Too much!
Listen.
If there is anyone upset that they found out about my move or marriage through here or a mutual friend instead of from me, don’t be. I’m not saying that there is, I don’t know, but I’m sure I’d be a little upset if a person I considered a close friend didn’t keep me in the loop about something like this.
I haven’t told anyone outside of my immediate family (brother, parents), my friends in New York since I obviously wouldn’t be seeing them again any time soon and friends that I have met in person since I’ve gotten back. No one else.
I refuse to let any family know just yet because I don’t want the word to spread like wildfire. The news can drop here at 2pm and travel around the world and come back to my parents within hours or less. And then there will be phone calls with aunties wanting to know more or *gasp* wanting to talk to me. No thank you!! I truly do not have time for that. I barely have time for myself!

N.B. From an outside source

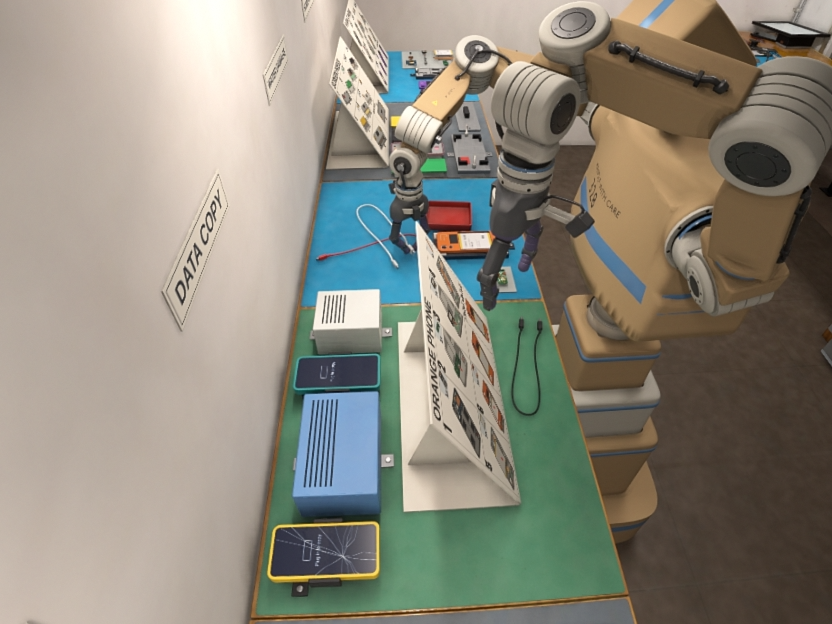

I’m trying to keep this as low-key as possible. I want to talk to my friends more in-depth when I see them in person because I hate talking on the phone. That’s why I only mentioned it “publicly” on here and not on facebook, my other tumblr or twitter. The only people I really want to know already read this, but I will talk to them in person when the time comes.

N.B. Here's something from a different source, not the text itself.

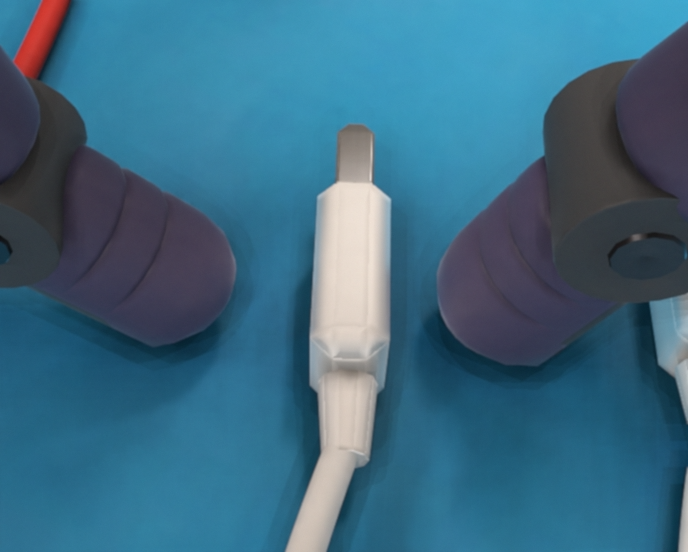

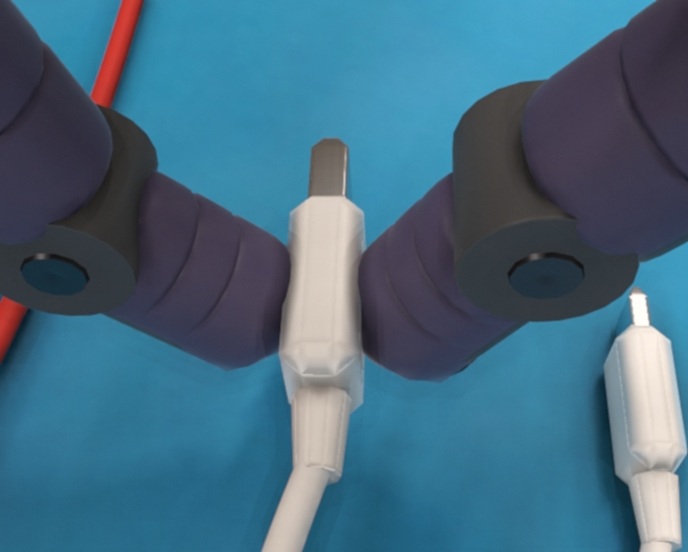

The next few weeks for me are going to be so terribly grueling and packed with work and errands that I’m having a mini-freakout and I’m sitting here writing this instead of getting stuff done. I have to code four sites (and I’m not that as good at coding as I am at designing), finish designing six web pages, pull some banner ads out of my ass and look for apartments for early May move-in, find a good CPA that has experience with freelancers and small businesses to do our business and personal taxes or file an extension, look for rings that aren’t ostentatious like most brides seem to love, and shop for nice clothes for our court marriage and the mosque. That’s just me.
X has so much more to do and just thinking about that makes my head hurt.

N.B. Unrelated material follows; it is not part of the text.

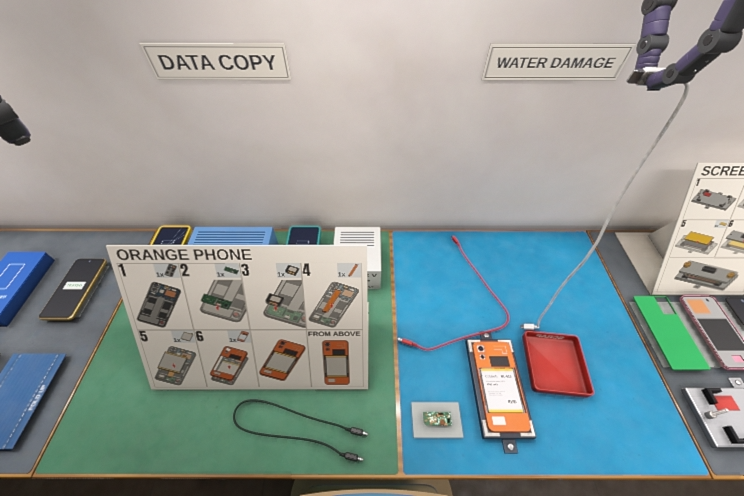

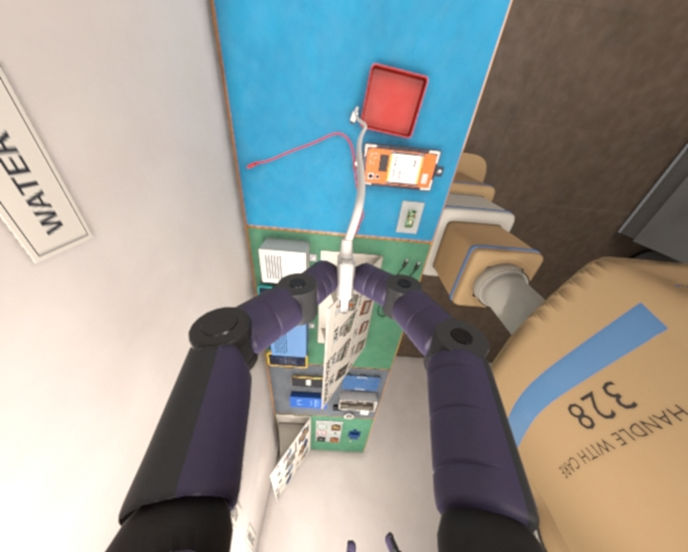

This whole entry is me procrastinating on all the stuff I have to do. I wish X knew how to code so he could help me with that but even if he did, it would be more of a burden on him at this time and he doesn’t need that.
UUUUUGHHH maaaaannnn I just want to sleep forever and wake up to find that everything has magically been completed. If only.
Alright. I have to work. I must! After I make myself a cup of tea. Yes. Right to work!